Memulai tulisan ini, alangkah baiknya
bila kita sedikit menelisik tentang maksud dari tauhid tiga ini yang
meliputi tauhid uluhiyyah, tauhid rububiyyah dan tauhid asma` wa
al-shifat.
1. Tauhid ar-Rububiyyah
Yaitu tauhid yang dimiliki oleh orang
Muslim dan orang musyrik. Dalam tauhid ini mengandung tauhid
al-Khaliqiyyah (mengi’tiqad Allah Swt sebagai Pencipta), menyatakan
Allah Swt penguasa langit dan bumi, dan hanya Allah Swt-lah yang
mengurus keduanya.
Sekelompok insan ini mendasarkan tauhid ar-Rububiyah ini kepada firman Allah Swt dalam surat al-Mu`minun ayat 84-85 :
قُلْ لِمَنِ الْأَرْضُ وَمَنْ فِيهَا إِنْ كُنْتُمْ تَعْلَمُونَ (84) سَيَقُولُونَ لِلَّهِ قُلْ أَفَلَا تَذَكَّرُونَ
“Katakanlah : “Kepunyaan siapakah bumi
ini dan semua yang ada padanya jika kamu mengetahui?” Mereka akan
menjawab: “Kepunyaan Allah.” Katakanlah: “Maka apakah kamu tidak ingat?”
(QS. al-Mukminun : 84-85)
dan juga firman Allah Swt dalam surat al-Ankabut ayat 61 :
وَلَئِنْ سَأَلْتَهُمْ مَنْ خَلَقَ السَّمَاوَاتِ وَالْأَرْضَ وَسَخَّرَ الشَّمْسَ وَالْقَمَرَ لَيَقُولُنَّ اللَّهُ
“Dan sesungguhnya jika kamu tanyakan
kepada mereka: “Siapakah yang menjadikan langit dan bumi dan menundukkan
matahari dan bulan?” Tentu mereka akan menjawab: “Allah”, maka
betapakah mereka (dapat) dipalingkan (dari jalan yang benar)”. (QS.
al-Ankabut : 61)
Berdasarkan ayat-ayat tersebut,
sekelompok insan ini berkomentar bahwa kaum kafir juga mengakui Allah
Swt walaupun tauhidnya tidak sah karena mereka juga ikut menyembah
berhala disamping pengakuan mereka kepada adanya Allah Swt.
2. Tauhid al-Uluhiyyah
Yaitu tauhid dalam penyembahan bahwa hanya Allah Swt semata yang disembah dan tiada menyekutukan-Nya dengan apapun.

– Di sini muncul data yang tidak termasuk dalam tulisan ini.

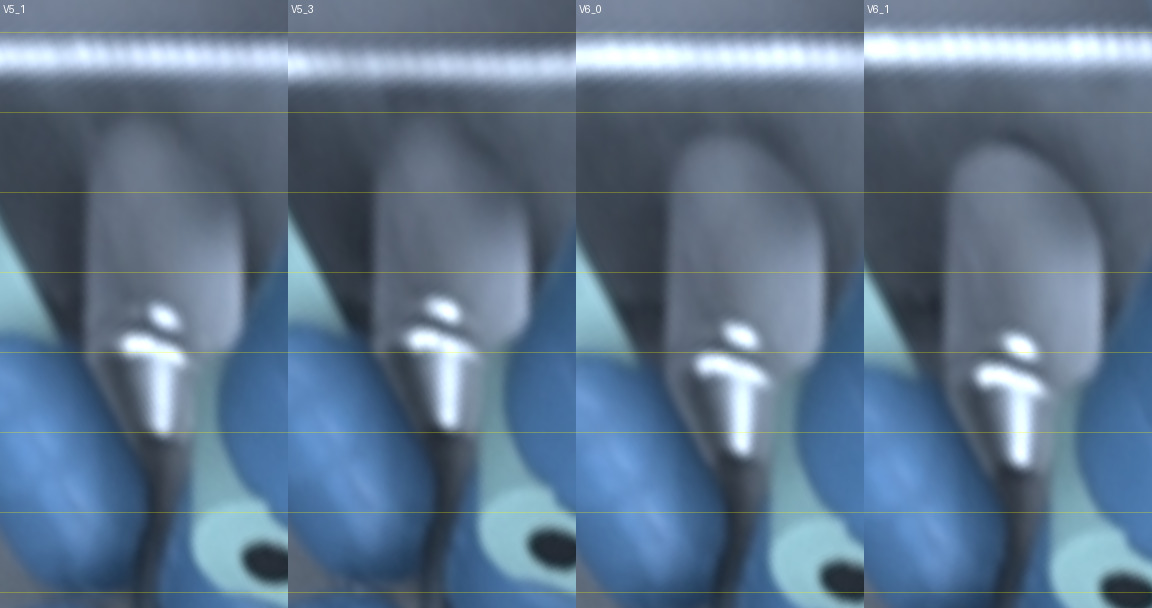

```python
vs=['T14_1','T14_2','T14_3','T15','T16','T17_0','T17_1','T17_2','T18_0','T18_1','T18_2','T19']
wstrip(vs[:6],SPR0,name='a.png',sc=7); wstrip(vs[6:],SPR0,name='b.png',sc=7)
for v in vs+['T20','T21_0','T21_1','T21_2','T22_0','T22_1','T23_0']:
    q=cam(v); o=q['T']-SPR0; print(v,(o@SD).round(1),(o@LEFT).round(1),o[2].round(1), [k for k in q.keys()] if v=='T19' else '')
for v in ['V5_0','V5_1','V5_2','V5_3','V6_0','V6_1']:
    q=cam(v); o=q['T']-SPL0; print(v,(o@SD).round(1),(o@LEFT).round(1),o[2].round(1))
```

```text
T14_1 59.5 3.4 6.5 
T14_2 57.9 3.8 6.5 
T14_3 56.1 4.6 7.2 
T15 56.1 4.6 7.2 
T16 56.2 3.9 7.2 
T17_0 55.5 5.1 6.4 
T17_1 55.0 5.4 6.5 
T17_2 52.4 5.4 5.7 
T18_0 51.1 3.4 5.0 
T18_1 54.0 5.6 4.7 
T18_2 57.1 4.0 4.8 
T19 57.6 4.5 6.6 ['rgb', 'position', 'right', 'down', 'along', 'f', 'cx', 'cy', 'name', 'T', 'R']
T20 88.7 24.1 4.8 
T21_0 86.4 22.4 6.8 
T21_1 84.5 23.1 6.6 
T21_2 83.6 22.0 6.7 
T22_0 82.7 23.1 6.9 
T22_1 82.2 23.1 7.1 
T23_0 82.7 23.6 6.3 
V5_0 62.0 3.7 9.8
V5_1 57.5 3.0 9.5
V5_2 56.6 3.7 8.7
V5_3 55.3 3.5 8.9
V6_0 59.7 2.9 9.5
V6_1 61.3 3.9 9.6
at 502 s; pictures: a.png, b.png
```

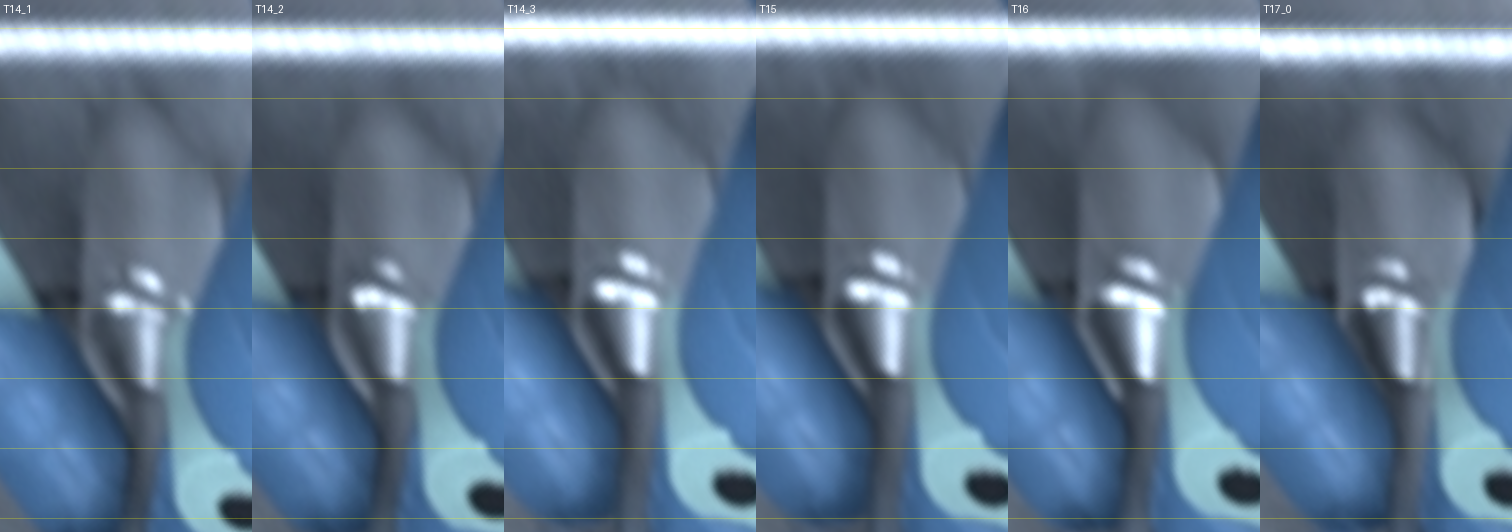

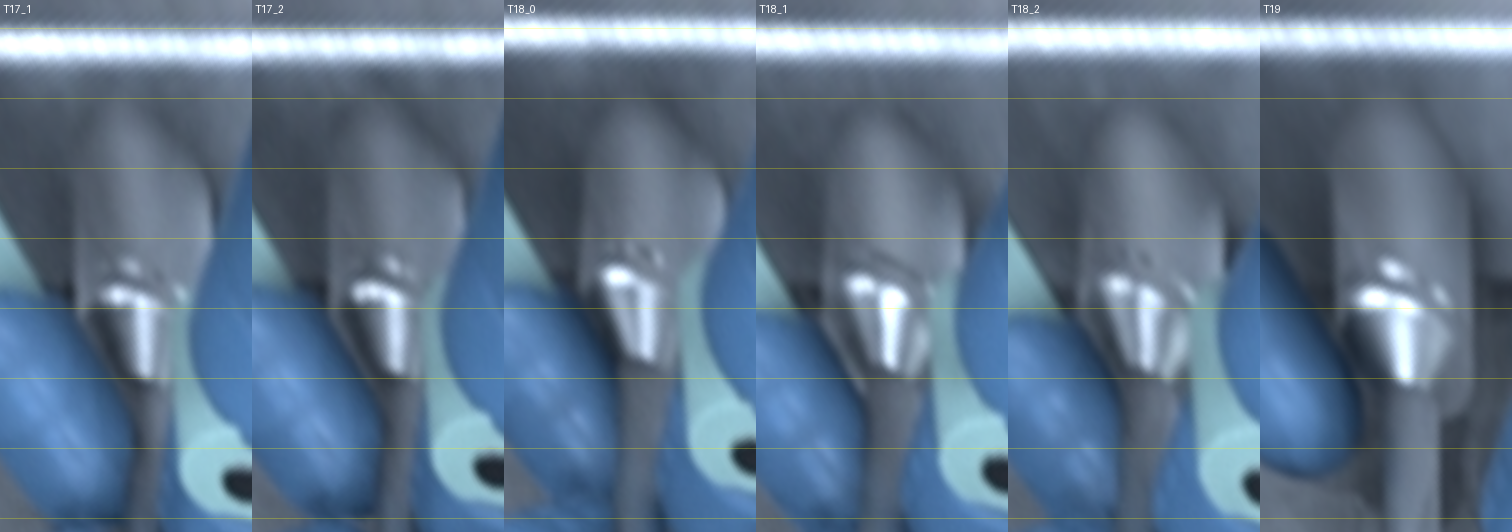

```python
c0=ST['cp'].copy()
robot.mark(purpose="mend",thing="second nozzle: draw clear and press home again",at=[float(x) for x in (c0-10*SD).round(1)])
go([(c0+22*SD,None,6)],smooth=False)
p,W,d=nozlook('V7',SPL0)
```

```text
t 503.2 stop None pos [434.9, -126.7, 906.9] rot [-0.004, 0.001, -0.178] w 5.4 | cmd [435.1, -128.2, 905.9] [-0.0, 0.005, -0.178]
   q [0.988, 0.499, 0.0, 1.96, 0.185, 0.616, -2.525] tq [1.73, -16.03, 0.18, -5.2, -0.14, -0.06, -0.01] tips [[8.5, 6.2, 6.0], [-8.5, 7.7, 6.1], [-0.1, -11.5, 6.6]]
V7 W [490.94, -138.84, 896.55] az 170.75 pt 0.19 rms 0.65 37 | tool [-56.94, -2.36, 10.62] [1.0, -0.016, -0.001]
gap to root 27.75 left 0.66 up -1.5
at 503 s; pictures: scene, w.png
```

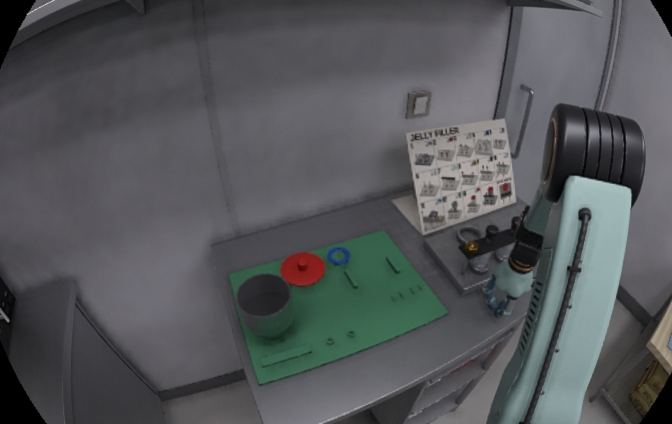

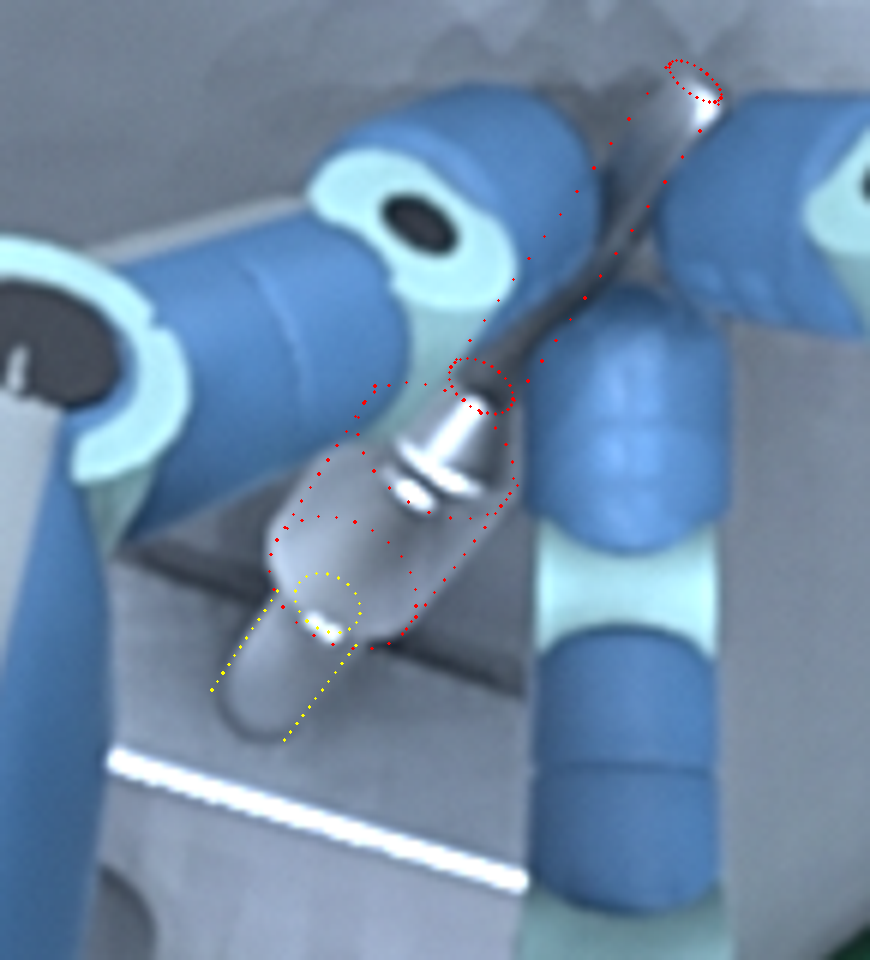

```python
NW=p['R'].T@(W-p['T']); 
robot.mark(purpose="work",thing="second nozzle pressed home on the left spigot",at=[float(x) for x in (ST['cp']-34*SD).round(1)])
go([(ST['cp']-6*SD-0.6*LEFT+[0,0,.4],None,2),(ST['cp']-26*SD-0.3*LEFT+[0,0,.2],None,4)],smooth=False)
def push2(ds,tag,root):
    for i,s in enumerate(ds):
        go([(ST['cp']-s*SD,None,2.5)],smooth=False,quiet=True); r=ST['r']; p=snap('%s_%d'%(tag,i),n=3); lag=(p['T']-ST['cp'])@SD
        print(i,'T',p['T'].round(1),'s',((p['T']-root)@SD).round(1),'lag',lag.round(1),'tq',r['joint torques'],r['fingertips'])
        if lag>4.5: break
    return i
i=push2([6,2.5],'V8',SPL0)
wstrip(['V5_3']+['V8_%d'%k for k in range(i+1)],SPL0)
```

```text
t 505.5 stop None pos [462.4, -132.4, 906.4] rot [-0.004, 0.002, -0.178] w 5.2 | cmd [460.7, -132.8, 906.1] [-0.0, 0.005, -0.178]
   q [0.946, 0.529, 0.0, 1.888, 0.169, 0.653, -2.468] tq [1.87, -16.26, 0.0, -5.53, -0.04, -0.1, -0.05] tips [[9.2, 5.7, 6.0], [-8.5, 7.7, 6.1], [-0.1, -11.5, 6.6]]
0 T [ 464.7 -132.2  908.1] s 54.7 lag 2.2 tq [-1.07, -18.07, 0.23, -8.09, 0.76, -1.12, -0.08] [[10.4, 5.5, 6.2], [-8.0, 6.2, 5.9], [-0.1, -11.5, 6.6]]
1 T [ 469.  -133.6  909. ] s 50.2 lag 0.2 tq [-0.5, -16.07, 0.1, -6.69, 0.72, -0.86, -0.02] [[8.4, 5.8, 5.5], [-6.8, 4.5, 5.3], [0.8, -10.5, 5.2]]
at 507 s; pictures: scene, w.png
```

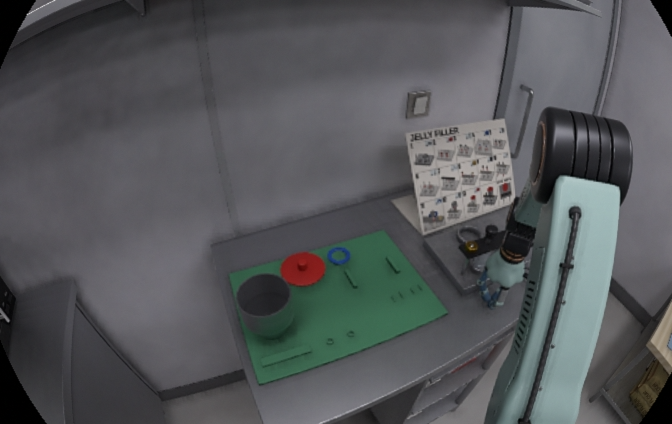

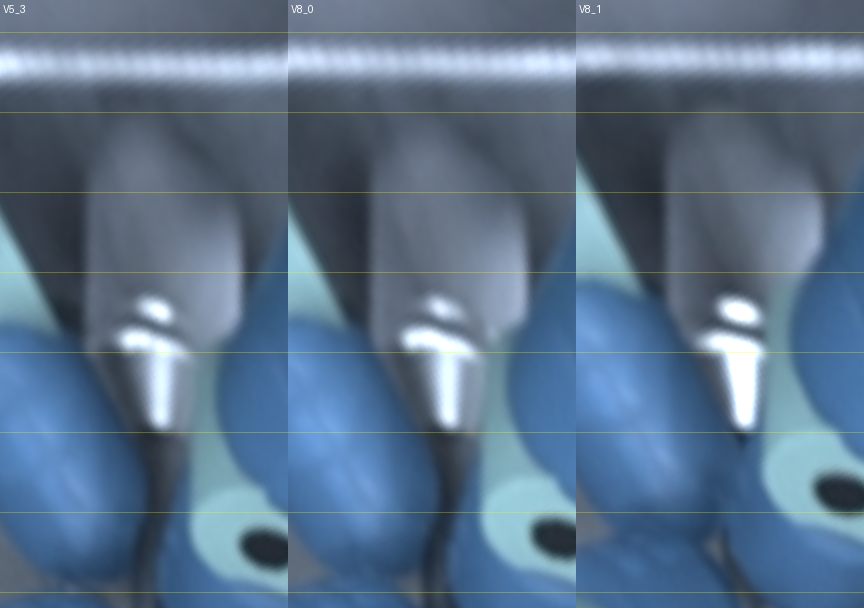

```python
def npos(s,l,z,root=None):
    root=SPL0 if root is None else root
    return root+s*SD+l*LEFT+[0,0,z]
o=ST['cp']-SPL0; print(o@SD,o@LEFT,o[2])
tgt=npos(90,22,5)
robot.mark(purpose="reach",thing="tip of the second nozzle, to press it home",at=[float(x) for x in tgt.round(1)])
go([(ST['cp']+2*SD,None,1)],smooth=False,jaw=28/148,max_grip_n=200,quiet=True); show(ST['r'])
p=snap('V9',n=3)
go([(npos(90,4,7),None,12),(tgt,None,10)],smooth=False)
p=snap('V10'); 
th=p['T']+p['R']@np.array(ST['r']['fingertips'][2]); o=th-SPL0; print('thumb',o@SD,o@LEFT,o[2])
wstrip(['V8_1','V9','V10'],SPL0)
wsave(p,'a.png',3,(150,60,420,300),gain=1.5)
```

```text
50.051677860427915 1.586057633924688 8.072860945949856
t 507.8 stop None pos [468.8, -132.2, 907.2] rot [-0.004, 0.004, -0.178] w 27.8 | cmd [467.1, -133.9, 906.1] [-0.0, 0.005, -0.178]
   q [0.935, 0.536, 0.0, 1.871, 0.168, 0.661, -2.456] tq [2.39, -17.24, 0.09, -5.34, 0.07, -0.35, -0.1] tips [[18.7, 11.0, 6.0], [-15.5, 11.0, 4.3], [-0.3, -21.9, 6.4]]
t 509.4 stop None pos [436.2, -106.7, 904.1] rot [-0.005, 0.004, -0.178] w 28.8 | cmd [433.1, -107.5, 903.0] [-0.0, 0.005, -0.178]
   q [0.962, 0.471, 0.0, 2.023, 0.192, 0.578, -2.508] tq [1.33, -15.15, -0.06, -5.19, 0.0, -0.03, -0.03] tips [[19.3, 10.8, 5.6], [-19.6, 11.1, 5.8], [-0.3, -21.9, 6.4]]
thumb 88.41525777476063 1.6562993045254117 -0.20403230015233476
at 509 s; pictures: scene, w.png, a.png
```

3. Tauhid al-Asma` wa as-Shifat
Yaitu menetapkan nama-nama dan
sifat-sifat Allah Swt sebagaimana telah di tetapkan oleh al-Qur`an dan
Rasul-Nya berdasarkan maknanya yang zhahir (walaupun membawaki kepada
tajsim).
Ibnu Taimiyah di dalam kitabnya, Minhaj
al-Sunnah menomentari tentang tauhidnya mayoritas kaum Muslimin dan
‘Ulama Mutakallimin dari golongan al-Asya`irah dan lainnya :
وأخرجوا من
التوحيد ما هو منه كتوحيد الإلهية وإثبات حقائق أسماء الله وصفاته ولم
يعرفوا من التوحيد إلا توحيد الربوبية وهو الإقرار بأن الله خالق كل شيء
وربه وهذا التوحيد كان يقر به المشركون الذين قال الله عنهم ولئن سألتهم من
خلق السموات والأرض ليقولن الله (سورة لقمان).وقال تعالى قل من رب السموات
السبع ورب العرش العظيم سيقولون الله الآيات ((سورة المؤمنون) وقال عنهم
ومايؤمن أكثرهم بالله إلا وهم مشركون (سورة يوسف). قال طائفة من السلف يقول
لهم من خلق السماوات والأرض فيقولون الله وهم مع هذا يعبدون غيره وإنما
التوحيد الذي أمر الله به العباد هو توحيد الألوهية المتضمن لتوحيد
الربوبية بأن يعبد الله وحده لا يشركون به شيئا
“Mereka telah mengeluarkan bagian dari
tauhid seperti tauhid Ilahiyah dan menyatakan adanya hakikat nama-nama
Allah dan sifat-Nya. Mereka tiada mengetahui tauhid kecuali hanya tauhid
Rububiyyah saja yaitu pengakuan bahwa Allah Swt adalah Pencipta segala
sesuatu. Tauhid ini juga diakui oleh kaum kafir dimana Allah Swt
berfirman tentang mereka : Dan sesungguhnya jika kamu tanyakan kepada
mereka : “Siapakah yang menjadikan langit dan bumi dan menundukkan
matahari dan bulan?” Tentu mereka akan menjawab: “Allah” (QS. al-Ankabut
: 61). Allah Swt juga berfirman “Katakanlah: “Siapakah Yang Mempunyai
langit yang tujuh dan Yang Mempunyai ‘Arsy yang besar? Mereka akan
menjawab : “Kepunyaan Allah Swt“. (QS. al-Mukminun : 86-87) dan juga
firman Allah Swt : “Dan sebahagian besar dari mereka tidak beriman
kepada Allah Swt melainkan dalam keadaan mempersekutukan Allah Swt (QS.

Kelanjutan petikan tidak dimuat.